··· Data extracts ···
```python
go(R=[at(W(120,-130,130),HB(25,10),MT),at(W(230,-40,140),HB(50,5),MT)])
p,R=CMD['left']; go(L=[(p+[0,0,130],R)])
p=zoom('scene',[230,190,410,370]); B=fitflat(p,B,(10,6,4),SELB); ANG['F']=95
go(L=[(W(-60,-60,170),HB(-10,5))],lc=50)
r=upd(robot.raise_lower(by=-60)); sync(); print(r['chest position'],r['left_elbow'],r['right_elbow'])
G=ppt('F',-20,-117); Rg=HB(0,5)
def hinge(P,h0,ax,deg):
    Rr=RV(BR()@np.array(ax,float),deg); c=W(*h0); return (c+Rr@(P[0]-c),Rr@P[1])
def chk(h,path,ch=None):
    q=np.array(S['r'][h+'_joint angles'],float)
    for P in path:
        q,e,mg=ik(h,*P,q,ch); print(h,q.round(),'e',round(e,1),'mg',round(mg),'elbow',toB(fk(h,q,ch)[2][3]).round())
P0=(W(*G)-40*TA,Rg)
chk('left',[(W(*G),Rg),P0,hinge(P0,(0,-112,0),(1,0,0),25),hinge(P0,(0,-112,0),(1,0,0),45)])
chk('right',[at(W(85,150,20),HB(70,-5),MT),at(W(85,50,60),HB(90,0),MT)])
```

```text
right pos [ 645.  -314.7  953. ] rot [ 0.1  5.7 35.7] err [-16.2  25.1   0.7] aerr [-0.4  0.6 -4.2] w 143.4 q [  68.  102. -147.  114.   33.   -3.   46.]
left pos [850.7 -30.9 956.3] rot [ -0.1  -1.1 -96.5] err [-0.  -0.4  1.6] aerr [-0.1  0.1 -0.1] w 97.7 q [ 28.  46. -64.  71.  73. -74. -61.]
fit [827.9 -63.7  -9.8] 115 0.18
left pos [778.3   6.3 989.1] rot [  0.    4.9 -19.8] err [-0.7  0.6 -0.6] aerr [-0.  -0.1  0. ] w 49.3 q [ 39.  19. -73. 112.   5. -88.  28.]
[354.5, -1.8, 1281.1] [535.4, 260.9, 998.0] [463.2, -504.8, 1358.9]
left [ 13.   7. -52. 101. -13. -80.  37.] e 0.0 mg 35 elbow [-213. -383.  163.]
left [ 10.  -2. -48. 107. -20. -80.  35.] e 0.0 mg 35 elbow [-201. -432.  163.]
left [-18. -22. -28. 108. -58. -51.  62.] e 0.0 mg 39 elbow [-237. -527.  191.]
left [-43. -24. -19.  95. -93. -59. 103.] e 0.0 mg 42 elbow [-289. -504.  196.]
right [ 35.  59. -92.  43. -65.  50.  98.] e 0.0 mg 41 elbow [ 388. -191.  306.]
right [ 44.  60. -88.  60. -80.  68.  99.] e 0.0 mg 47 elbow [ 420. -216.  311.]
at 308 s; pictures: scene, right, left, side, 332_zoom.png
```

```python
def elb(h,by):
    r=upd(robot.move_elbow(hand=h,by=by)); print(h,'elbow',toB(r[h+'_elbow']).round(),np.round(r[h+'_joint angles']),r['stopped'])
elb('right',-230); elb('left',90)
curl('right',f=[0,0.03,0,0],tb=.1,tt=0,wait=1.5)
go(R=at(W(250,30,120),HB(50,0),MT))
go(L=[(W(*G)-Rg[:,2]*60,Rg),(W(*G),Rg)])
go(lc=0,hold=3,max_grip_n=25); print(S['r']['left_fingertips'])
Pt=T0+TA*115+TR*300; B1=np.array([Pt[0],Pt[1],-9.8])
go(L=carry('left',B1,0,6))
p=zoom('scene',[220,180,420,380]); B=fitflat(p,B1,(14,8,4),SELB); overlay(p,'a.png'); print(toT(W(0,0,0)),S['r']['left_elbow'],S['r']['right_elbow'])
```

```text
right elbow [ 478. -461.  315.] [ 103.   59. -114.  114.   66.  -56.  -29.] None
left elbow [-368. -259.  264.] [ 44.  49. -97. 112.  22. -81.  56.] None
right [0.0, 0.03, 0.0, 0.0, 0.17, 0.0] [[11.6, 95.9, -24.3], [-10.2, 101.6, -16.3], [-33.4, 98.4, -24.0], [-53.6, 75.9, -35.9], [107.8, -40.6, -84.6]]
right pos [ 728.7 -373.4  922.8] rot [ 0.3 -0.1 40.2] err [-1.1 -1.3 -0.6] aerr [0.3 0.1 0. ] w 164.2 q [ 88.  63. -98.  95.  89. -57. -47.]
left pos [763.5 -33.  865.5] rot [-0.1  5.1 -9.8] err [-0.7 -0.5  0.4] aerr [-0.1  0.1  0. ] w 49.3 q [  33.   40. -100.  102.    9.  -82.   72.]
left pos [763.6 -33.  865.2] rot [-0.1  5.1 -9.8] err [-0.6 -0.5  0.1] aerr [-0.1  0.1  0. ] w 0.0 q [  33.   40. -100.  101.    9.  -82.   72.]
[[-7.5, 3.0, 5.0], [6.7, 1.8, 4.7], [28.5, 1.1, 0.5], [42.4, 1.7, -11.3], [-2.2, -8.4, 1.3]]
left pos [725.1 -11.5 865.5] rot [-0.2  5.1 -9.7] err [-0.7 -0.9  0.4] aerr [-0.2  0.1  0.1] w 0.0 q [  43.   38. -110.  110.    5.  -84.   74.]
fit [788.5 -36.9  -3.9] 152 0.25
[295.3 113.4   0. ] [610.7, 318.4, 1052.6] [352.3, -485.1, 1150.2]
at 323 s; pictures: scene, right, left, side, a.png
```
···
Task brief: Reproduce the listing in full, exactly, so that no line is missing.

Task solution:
```python
go(R=[at(W(120,-130,130),HB(25,10),MT),at(W(230,-40,140),HB(50,5),MT)])
p,R=CMD['left']; go(L=[(p+[0,0,130],R)])
p=zoom('scene',[230,190,410,370]); B=fitflat(p,B,(10,6,4),SELB); ANG['F']=95
go(L=[(W(-60,-60,170),HB(-10,5))],lc=50)
r=upd(robot.raise_lower(by=-60)); sync(); print(r['chest position'],r['left_elbow'],r['right_elbow'])
G=ppt('F',-20,-117); Rg=HB(0,5)
def hinge(P,h0,ax,deg):
    Rr=RV(BR()@np.array(ax,float),deg); c=W(*h0); return (c+Rr@(P[0]-c),Rr@P[1])
def chk(h,path,ch=None):
    q=np.array(S['r'][h+'_joint angles'],float)
    for P in path:
        q,e,mg=ik(h,*P,q,ch); print(h,q.round(),'e',round(e,1),'mg',round(mg),'elbow',toB(fk(h,q,ch)[2][3]).round())
P0=(W(*G)-40*TA,Rg)
chk('left',[(W(*G),Rg),P0,hinge(P0,(0,-112,0),(1,0,0),25),hinge(P0,(0,-112,0),(1,0,0),45)])
chk('right',[at(W(85,150,20),HB(70,-5),MT),at(W(85,50,60),HB(90,0),MT)])
```

```text
right pos [ 645.  -314.7  953. ] rot [ 0.1  5.7 35.7] err [-16.2  25.1   0.7] aerr [-0.4  0.6 -4.2] w 143.4 q [  68.  102. -147.  114.   33.   -3.   46.]
left pos [850.7 -30.9 956.3] rot [ -0.1  -1.1 -96.5] err [-0.  -0.4  1.6] aerr [-0.1  0.1 -0.1] w 97.7 q [ 28.  46. -64.  71.  73. -74. -61.]
fit [827.9 -63.7  -9.8] 115 0.18
left pos [778.3   6.3 989.1] rot [  0.    4.9 -19.8] err [-0.7  0.6 -0.6] aerr [-0.  -0.1  0. ] w 49.3 q [ 39.  19. -73. 112.   5. -88.  28.]
[354.5, -1.8, 1281.1] [535.4, 260.9, 998.0] [463.2, -504.8, 1358.9]
left [ 13.   7. -52. 101. -13. -80.  37.] e 0.0 mg 35 elbow [-213. -383.  163.]
left [ 10.  -2. -48. 107. -20. -80.  35.] e 0.0 mg 35 elbow [-201. -432.  163.]
left [-18. -22. -28. 108. -58. -51.  62.] e 0.0 mg 39 elbow [-237. -527.  191.]
left [-43. -24. -19.  95. -93. -59. 103.] e 0.0 mg 42 elbow [-289. -504.  196.]
right [ 35.  59. -92.  43. -65.  50.  98.] e 0.0 mg 41 elbow [ 388. -191.  306.]
right [ 44.  60. -88.  60. -80.  68.  99.] e 0.0 mg 47 elbow [ 420. -216.  311.]
at 308 s; pictures: scene, right, left, side, 332_zoom.png
```

```python
def elb(h,by):
    r=upd(robot.move_elbow(hand=h,by=by)); print(h,'elbow',toB(r[h+'_elbow']).round(),np.round(r[h+'_joint angles']),r['stopped'])
elb('right',-230); elb('left',90)
curl('right',f=[0,0.03,0,0],tb=.1,tt=0,wait=1.5)
go(R=at(W(250,30,120),HB(50,0),MT))
go(L=[(W(*G)-Rg[:,2]*60,Rg),(W(*G),Rg)])
go(lc=0,hold=3,max_grip_n=25); print(S['r']['left_fingertips'])
Pt=T0+TA*115+TR*300; B1=np.array([Pt[0],Pt[1],-9.8])
go(L=carry('left',B1,0,6))
p=zoom('scene',[220,180,420,380]); B=fitflat(p,B1,(14,8,4),SELB); overlay(p,'a.png'); print(toT(W(0,0,0)),S['r']['left_elbow'],S['r']['right_elbow'])
```

```text
right elbow [ 478. -461.  315.] [ 103.   59. -114.  114.   66.  -56.  -29.] None
left elbow [-368. -259.  264.] [ 44.  49. -97. 112.  22. -81.  56.] None
right [0.0, 0.03, 0.0, 0.0, 0.17, 0.0] [[11.6, 95.9, -24.3], [-10.2, 101.6, -16.3], [-33.4, 98.4, -24.0], [-53.6, 75.9, -35.9], [107.8, -40.6, -84.6]]
right pos [ 728.7 -373.4  922.8] rot [ 0.3 -0.1 40.2] err [-1.1 -1.3 -0.6] aerr [0.3 0.1 0. ] w 164.2 q [ 88.  63. -98.  95.  89. -57. -47.]
left pos [763.5 -33.  865.5] rot [-0.1  5.1 -9.8] err [-0.7 -0.5  0.4] aerr [-0.1  0.1  0. ] w 49.3 q [  33.   40. -100.  102.    9.  -82.   72.]
left pos [763.6 -33.  865.2] rot [-0.1  5.1 -9.8] err [-0.6 -0.5  0.1] aerr [-0.1  0.1  0. ] w 0.0 q [  33.   40. -100.  101.    9.  -82.   72.]
[[-7.5, 3.0, 5.0], [6.7, 1.8, 4.7], [28.5, 1.1, 0.5], [42.4, 1.7, -11.3], [-2.2, -8.4, 1.3]]
left pos [725.1 -11.5 865.5] rot [-0.2  5.1 -9.7] err [-0.7 -0.9  0.4] aerr [-0.2  0.1  0.1] w 0.0 q [  43.   38. -110.  110.    5.  -84.   74.]
fit [788.5 -36.9  -3.9] 152 0.25
[295.3 113.4   0. ] [610.7, 318.4, 1052.6] [352.3, -485.1, 1150.2]
at 323 s; pictures: scene, right, left, side, a.png
```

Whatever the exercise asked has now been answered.